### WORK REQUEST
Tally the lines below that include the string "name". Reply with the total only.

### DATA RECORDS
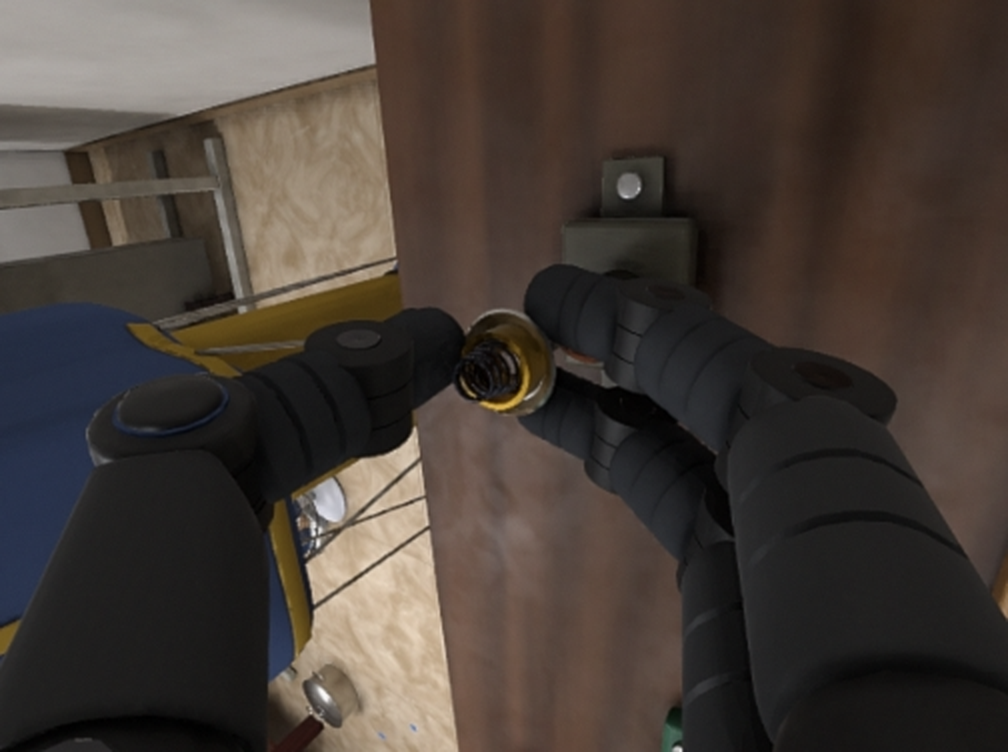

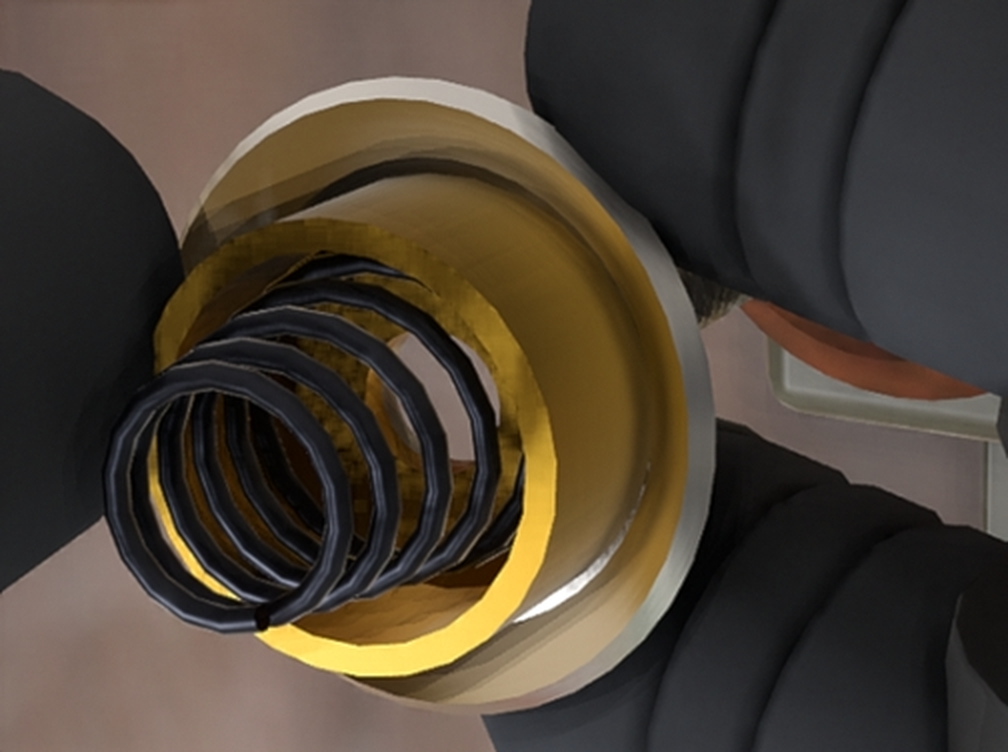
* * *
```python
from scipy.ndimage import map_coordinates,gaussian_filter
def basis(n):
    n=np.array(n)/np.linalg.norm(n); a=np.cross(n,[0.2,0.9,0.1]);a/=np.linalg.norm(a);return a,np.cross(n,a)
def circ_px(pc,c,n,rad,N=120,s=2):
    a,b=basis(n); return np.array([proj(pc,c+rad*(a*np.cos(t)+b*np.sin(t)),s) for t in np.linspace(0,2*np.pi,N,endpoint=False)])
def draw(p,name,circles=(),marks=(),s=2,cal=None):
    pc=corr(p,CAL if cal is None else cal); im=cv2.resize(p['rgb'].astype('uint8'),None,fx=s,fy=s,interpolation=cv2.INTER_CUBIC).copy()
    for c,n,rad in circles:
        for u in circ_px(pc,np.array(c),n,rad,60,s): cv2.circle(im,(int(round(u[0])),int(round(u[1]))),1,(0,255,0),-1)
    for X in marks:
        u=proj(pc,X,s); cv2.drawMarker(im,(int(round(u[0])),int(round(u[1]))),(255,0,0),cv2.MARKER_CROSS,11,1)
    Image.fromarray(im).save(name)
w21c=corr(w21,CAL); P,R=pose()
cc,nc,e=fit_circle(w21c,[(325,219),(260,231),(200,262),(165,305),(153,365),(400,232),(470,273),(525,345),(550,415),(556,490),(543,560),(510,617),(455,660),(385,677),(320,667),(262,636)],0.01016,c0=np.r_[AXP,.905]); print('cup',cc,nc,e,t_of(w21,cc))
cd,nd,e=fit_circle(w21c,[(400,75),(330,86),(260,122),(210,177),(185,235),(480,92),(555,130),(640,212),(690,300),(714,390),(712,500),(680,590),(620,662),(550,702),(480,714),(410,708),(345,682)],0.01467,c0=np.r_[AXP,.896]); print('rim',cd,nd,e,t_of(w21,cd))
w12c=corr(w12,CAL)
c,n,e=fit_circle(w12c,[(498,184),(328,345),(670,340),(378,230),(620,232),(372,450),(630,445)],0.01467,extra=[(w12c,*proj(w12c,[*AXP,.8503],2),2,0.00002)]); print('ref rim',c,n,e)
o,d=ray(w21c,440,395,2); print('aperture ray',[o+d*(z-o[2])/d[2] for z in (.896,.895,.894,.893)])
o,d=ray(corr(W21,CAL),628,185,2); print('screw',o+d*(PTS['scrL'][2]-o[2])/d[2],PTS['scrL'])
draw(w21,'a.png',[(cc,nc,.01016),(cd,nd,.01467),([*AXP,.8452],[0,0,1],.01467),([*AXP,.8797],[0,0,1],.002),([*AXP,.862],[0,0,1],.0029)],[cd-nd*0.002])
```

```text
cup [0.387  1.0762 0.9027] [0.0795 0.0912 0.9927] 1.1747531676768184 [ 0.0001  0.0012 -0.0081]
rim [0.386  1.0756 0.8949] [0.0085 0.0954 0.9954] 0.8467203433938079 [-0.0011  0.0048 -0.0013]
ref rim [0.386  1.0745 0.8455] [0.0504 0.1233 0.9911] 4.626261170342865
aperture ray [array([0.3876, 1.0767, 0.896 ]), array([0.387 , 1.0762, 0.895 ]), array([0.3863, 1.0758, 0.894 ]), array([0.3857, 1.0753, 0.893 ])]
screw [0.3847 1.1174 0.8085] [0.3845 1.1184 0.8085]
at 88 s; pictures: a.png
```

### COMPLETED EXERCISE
2